The irony at the heart of Jeremy Corbyn’s leadership is the mismatch between his sources of popularity and his achievements as leader.

Perhaps his greatest source of popularity is the perception as a man of principle. (One that I disagree with given my own experience as a constituent, but one clearly many people passionately hold.)

Yet perhaps his greatest achievement is to have kept together in a large coalition people with extremely disparate views – particularly on immigration and on Europe. Despite frequent critical noises about immigration and a long record of backing Tory Euro-sceptics on Europe he has managed to outdo Tony Blair for pragmatic triangulation by keeping many staunch supporters of freedom of movement and of the European Union within the Labour coalition. And much to the frustration of many Liberal Democrats.

However, he is not the only party leader having to do coalition building. As research by Jonathan Mellon and Christopher Prosser published last year shows, there’s is a coalition on the right which is at the heart of Theresa May’s leadership.

Mellon and Prosser found that people at the liberal end of the liberal-authoritarian perspective tend to favour policies that promote fairness and equality. But those at the authoritarian end are split: those better off tend to oppose such policies, those least well off tend to support them. That’s the underlying tension between the vacillation in the Conservative Party’s current approach – sometimes talking up policies to improve equality and promote fairness and then frequently recoiling to traditional comfort zones with very different outcomes.

The days of Conservatives trying to appeal to environmentally conscious liberals seem long gone; the days of the Conservatives having to struggle to hold together a coalition of voters are still very much here.

One response to “The coalition challenge for Theresa May (and her successor)”

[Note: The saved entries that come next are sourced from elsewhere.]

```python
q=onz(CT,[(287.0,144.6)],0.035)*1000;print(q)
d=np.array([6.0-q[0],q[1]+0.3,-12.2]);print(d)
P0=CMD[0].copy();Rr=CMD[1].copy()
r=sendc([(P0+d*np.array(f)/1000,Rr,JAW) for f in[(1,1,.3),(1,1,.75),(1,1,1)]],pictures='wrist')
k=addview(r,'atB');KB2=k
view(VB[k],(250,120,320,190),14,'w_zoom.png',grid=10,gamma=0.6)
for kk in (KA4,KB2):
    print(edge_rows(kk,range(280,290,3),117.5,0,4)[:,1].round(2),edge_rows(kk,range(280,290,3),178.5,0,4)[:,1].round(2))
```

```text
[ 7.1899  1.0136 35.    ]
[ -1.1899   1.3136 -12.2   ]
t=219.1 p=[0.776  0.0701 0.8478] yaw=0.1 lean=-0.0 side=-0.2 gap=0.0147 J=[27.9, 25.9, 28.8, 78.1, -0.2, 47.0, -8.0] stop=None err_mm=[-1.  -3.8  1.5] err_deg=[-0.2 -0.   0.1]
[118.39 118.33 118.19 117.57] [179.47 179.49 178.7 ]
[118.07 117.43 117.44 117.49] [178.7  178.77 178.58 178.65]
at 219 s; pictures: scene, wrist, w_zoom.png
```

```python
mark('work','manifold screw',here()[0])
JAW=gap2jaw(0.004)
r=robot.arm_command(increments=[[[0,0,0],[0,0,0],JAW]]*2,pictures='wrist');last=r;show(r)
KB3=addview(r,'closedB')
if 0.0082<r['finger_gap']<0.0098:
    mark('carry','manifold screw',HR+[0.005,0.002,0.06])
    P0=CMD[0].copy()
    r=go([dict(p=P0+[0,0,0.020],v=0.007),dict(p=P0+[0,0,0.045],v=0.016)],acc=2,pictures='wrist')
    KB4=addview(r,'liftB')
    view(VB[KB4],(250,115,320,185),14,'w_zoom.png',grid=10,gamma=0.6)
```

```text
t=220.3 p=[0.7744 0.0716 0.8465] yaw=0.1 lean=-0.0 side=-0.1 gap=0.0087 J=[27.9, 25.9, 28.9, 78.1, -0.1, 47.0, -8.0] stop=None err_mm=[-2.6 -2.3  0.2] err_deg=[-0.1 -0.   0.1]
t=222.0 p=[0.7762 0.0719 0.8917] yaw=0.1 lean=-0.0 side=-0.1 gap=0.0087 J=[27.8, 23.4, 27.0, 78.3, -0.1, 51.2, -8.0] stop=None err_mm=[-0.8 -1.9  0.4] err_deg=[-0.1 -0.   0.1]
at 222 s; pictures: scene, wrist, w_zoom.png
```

  1. Curbing foriegn workers is one of Corbyns comments. Will Brits take over these jobs? Only if they are paid more and looking after people becomes more positive as a career. The wage cap will have to be removed.
    His eurosceptism ‘ as it is long standing will not change even if it is a falsehood’deep rooted.
    There is the problem .Long standing Labour support comes from families that have voted Labour since their granddads days. Deep rooted. Oh yes they say we do not like this or that policy but we have always be.en Labour ,change comes slowly. The same applies to the Tories we do not agree with this or that policy but we are Tories have been for years’we cannot change. Only if disaster happens (bad Brexit) will the change come .
    A reason why we need a core vote. Oh, and by the way, anybody who disagrees with our policies etc, should be encouraged to stay and change the party for the better,not leave.